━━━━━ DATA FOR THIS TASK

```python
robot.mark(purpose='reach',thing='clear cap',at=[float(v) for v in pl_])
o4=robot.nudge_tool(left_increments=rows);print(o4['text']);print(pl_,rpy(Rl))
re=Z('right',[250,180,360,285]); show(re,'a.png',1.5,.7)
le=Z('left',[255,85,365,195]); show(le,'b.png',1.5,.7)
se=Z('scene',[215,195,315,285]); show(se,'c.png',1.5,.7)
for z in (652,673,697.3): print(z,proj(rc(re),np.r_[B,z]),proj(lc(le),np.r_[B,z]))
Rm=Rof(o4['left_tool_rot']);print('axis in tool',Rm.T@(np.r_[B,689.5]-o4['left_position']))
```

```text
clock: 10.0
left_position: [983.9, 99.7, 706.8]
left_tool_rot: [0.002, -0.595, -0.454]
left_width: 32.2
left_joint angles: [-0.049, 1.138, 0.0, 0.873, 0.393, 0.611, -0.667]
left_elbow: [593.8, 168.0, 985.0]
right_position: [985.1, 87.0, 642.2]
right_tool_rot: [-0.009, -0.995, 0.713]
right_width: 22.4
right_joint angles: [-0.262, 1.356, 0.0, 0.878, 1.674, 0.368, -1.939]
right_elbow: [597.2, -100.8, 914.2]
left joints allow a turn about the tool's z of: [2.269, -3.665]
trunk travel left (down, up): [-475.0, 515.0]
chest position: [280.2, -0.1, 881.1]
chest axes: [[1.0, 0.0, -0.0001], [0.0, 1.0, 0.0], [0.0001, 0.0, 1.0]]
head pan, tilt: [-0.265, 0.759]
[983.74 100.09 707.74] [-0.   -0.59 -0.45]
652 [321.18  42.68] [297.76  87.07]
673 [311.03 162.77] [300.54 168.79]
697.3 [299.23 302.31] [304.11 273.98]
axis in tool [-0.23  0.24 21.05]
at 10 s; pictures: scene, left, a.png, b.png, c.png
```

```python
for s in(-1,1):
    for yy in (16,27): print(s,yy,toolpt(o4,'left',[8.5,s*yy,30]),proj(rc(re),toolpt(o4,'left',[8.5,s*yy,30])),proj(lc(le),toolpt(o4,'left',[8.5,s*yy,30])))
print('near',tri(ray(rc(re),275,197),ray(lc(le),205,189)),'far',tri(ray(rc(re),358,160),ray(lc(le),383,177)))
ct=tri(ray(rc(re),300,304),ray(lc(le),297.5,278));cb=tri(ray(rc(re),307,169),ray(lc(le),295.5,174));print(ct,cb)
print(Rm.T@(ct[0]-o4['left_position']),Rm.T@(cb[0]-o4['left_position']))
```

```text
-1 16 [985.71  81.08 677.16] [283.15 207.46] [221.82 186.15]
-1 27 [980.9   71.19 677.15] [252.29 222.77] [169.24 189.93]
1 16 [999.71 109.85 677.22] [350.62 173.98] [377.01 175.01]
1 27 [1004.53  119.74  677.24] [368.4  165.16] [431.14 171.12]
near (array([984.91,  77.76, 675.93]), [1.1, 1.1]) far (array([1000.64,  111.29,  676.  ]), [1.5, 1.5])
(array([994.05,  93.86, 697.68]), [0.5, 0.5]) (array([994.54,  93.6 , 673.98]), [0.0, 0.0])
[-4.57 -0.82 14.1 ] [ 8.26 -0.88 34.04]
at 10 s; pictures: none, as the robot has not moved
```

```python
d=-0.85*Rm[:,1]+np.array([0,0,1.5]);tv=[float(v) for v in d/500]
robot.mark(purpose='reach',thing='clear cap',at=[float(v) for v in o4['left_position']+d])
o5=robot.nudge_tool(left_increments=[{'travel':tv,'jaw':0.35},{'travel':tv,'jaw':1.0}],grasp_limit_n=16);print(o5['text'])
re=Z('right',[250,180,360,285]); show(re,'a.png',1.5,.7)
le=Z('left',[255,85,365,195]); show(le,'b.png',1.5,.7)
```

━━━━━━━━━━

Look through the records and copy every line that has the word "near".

print('near',tri(ray(rc(re),275,197),ray(lc(le),205,189)),'far',tri(ray(rc(re),358,160),ray(lc(le),383,177)))
near (array([984.91,  77.76, 675.93]), [1.1, 1.1]) far (array([1000.64,  111.29,  676.  ]), [1.5, 1.5])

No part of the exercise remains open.